At its core, a teacher apprenticeship works like this — the paraprofessional keeps their job and their paycheck. They continue working in the classroom, getting supervised, hands-on experience under a mentor teacher, while completing coursework toward their credential on a structured schedule. At the end, they've earned something recognized: a teaching license, a degree, or both. It's not a tuition reimbursement program where employees go to school on their own time and hope for the best. It's a designed pathway with a beginning, a middle, and a defined outcome.
Clarksville-Montgomery County School System in Tennessee built the most well-known version of exactly this model. In January 2022, their district — in partnership with Austin Peay State University — became the first registered apprenticeship program for teaching in the entire country, officially approved by the U.S. Department of Labor. Participants work as paid classroom employees from day one while earning their credentials, with tuition covered through state and federal funding. A detailed case analysis by the Learning Policy Institute confirmed that apprentices progress under structured mentor supervision — with candidates typically apprenticing between one and three years depending on their prior education level — and earn progressively higher wages as they demonstrate teaching competence.
Tennessee's model now serves as a national template. According to the Tennessee Department of Education's Registered Teacher Apprenticeship Program, enrollment in U.S. apprenticeship programs has grown 102% over the past decade, with the state's model having expanded to support partnerships across dozens of districts and Educator Preparation Programs statewide.
States are funding this at scale, too. Florida allocated $5 million specifically for "Grow Your Own" Teacher Apprenticeship programs in 2025 — a direct investment in creating registered apprenticeship pathways into teaching, as documented in Craft Education's Apprenticeship Funding Guide.
What Running This Actually Takes
If this sounds appealing, here's the honest truth: running an apprenticeship-based grow-your-own program takes coordination. You'll need a training plan, a way to track each participant's progress, documentation of their on-the-job hours, and reporting to demonstrate outcomes — especially if you're using grant funding.
Most districts default to spreadsheets. And spreadsheets break down fast when you're tracking multiple cohorts, multiple milestones, and multiple compliance checkpoints at once.

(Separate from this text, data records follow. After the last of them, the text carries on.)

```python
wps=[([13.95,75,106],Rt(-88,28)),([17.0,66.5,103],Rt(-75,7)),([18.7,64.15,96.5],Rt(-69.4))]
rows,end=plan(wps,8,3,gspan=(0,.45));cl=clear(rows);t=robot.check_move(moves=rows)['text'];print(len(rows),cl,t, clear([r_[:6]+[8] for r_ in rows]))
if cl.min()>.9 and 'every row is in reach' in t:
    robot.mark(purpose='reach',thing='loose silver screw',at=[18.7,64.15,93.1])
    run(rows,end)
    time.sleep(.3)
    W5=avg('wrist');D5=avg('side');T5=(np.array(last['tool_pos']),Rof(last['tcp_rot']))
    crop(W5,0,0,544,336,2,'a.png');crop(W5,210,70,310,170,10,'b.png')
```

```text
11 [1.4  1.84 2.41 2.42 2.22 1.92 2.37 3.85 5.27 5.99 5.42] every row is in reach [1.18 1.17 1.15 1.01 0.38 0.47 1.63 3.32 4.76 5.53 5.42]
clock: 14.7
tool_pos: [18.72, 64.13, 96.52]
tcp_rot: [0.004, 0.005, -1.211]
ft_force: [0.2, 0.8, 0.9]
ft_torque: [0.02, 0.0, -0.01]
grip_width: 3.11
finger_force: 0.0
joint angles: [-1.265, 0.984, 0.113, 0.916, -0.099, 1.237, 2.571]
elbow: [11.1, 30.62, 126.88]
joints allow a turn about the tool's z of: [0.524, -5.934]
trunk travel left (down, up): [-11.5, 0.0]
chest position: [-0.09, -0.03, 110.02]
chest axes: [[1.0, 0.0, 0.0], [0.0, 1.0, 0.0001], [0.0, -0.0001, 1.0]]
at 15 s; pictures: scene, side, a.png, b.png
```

That's where purpose-built tools matter. Craft is built specifically to manage apprenticeship program data — tracking learner progress, hours, and compliance documentation in one place — so the people running the program can focus on the paraprofessionals they're developing, not on keeping the paperwork straight.
Your Next Step
You don't need to have all of this figured out before you start. In fact, the biggest mistake programs make is waiting until everything is perfect before building anything.
Start by identifying the paraprofessionals in your district who've expressed interest in teaching. Have a conversation. Find out whether a local college or university already has a pathway they could plug into. Connect with your state's workforce development board to understand what funding might already exist to support this kind of program.
If you want help understanding what a teacher apprenticeship program looks like from the inside, the Craft Apprenticeship Masterclass Playbook walks through the core components in plain language. The National Center for Grow Your Own (NCGYO) also offers free toolkits, district case studies, and technical assistance specifically designed for paraprofessional-to-teacher pathways — a strong non-commercial starting point for any district exploring this work.
Your paraprofessionals already chose your students. It's time to give them a reason to stay — and a path to grow.